Coach Chad Berman (right) and player Corey Hirsch of the UA hockey team
Coach Chad Berman (right) and player Corey Hirsch of the UA hockey team

UA Wildcats Hockey: The Team That Keeps on Giving

Coach Chad Berman and his players are serious about outreach and the American Collegiate Hockey Association has taken notice, presenting them with the Community Service Award for 2016-2017.
June 7, 2017
Extra Info: 

For more about Arizona Wildcats hockey, go to http://www.arizonawildcathockey.org/.

The Wildcats' work off the ice was rewarded this year with the Community Service Award from the American Collegiate Hockey Association.
The Wildcats' work off the ice was rewarded this year with the Community Service Award from the American Collegiate Hockey Association.

The University of Arizona has had a club hockey team for nearly 40 years, but it's not as if the campus is bursting with awareness.

"We have a hockey team here?" is something that the team's players hear regularly, prompted simply by their wearing of an "Arizona Hockey" shirt.

It doesn't help that up the road, Arizona State University made hockey a varsity sport three years ago and is now playing an NCAA Division I schedule. Or that the NHL's Arizona Coyotes, based in metro Phoenix, chose Tucson as the location for their top minor-league affiliate before the 2016-2017 season — a mixed blessing for the UA team, which sometimes has to settle for less-desirable home dates.

Nevertheless, you won't catch Chad Berman, the Wildcats' coach, whining about any of the above. He's too busy on and off the ice, and he's getting results after three years. This year, the team narrowly missed qualifying for the 18-team postseason tournament in the 64-team Division I of the American Collegiate Hockey Association, and it was a big winner in the community, receiving the ACHA's Community Service Award — tops among all men's and women's teams in all four divisions of the ACHA.

"We value character even above talent," Berman says. "We try to reinforce with our players that kids look up to them. I understand the impact we have, and our players understand the responsibility they have."

Exhibit A might be Chase Lock, a local boy with a brain tumor who has been "adopted" by the team and enjoys unofficial teammate status. Chase's family has had the team over for dinner, and the team also attended his school play. Chase has been to games and practices and counts the UA hockey team as his favorite college or pro team in any sport.
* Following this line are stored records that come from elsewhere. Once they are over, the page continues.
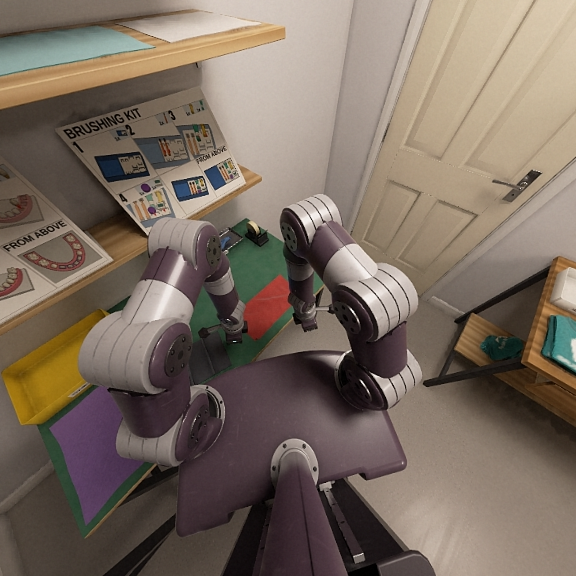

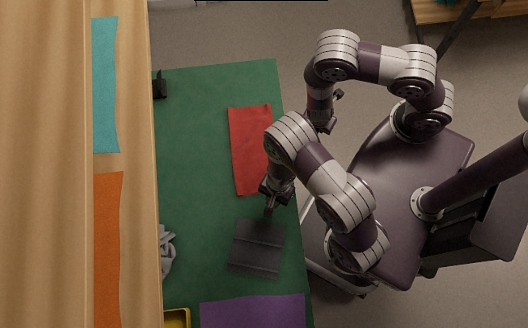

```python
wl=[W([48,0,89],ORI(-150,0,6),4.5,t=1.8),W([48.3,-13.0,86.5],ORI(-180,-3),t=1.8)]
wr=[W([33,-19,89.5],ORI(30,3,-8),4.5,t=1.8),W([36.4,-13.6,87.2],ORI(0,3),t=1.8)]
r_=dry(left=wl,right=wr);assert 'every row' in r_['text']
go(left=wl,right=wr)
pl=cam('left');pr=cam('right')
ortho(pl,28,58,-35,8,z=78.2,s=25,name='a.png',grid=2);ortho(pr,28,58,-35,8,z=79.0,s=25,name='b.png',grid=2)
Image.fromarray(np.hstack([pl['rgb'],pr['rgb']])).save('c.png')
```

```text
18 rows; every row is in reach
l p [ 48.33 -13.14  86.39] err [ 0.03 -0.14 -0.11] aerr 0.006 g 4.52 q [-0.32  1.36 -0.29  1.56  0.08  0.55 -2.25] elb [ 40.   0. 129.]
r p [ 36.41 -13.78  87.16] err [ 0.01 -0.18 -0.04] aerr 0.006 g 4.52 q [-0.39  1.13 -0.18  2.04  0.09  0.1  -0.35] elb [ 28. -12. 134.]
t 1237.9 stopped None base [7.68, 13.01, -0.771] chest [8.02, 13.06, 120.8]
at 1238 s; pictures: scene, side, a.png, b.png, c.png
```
Exhibit B might be "Pink the Rink," an event that raised more than $10,000 for the UA Cancer Center in January. Although the event itself is common in hockey, the Wildcats' approach is unusual in the way it engages the community. A $250 donation gets the buyer a jersey, on which any name can be sewn — perhaps that of a cancer survivor or someone whose life was claimed by cancer. The jersey is then worn during the game by a player, a short bio about the special person goes into the game program and a red-carpet ceremony at the game's end ties it all together.

"It feels like all of Tucson is in the building with us," says Berman, who adapted some aspects from the State University of New York, Fredonia, where he played college hockey — and even explained his vision for "Pink the Rink" when he interviewed for the UA job.
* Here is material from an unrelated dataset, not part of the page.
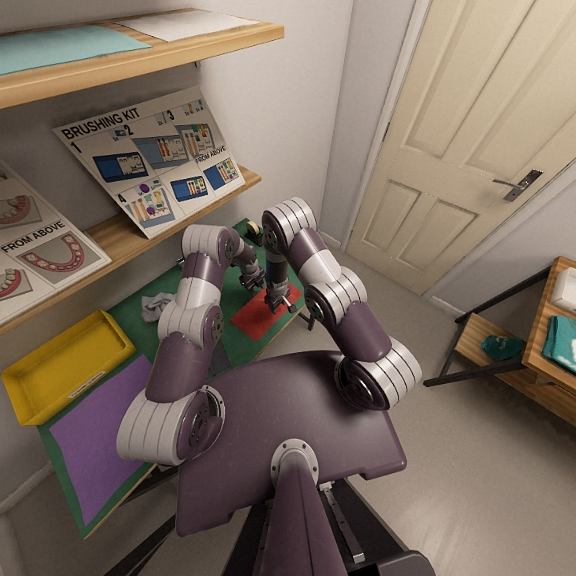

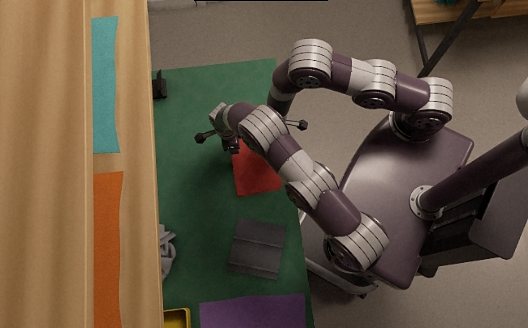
Other efforts by the team this past season included a "Pucks and Paws" event to benefit the Humane Society of Southern Arizona (fans could bring their dogs to the game, and $1,000 was raised), a "Teddy Bear Toss" (700 teddy bears were collected and then donated to a hospital) and Military Appreciation Weekend. The team also participated in a food drive, an elementary-school reading program and a Heart and Stroke Walk.
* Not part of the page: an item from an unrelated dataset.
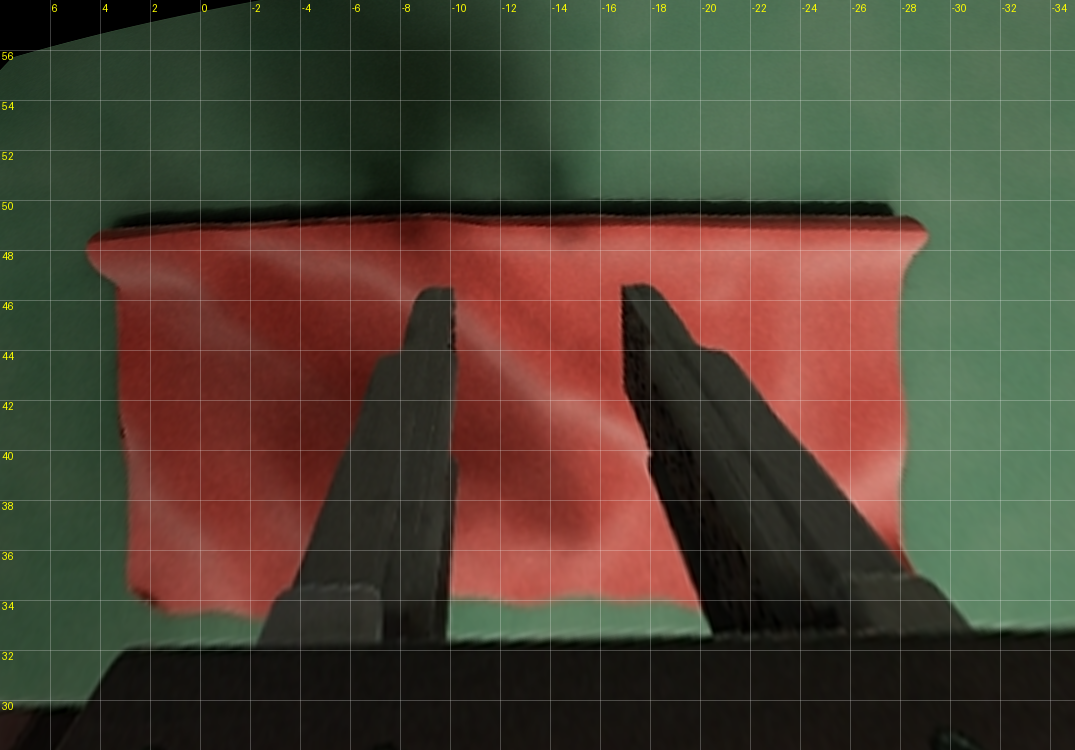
"We went above and beyond this year," says Corey Hirsch, an upcoming junior on the team from Maryland who is a pre-law major. 

Athletes who are serious about the sport and their studies are common on the team, according to Berman, who usually makes a four-point recruiting pitch: a first-rate education at the UA, great winter weather, an enviable hockey environment (the 9,000-seat Tucson Convention Center, with ice and locker rooms upgraded by the Coyotes) and an emphasis on community outreach.

"You can't get that experience anywhere else, and the philanthropic stuff is part of the experience," the coach says. "A major part of this job is to prepare these guys for the rest of their lives.

"This is a special place," he says. "The potential is through the roof."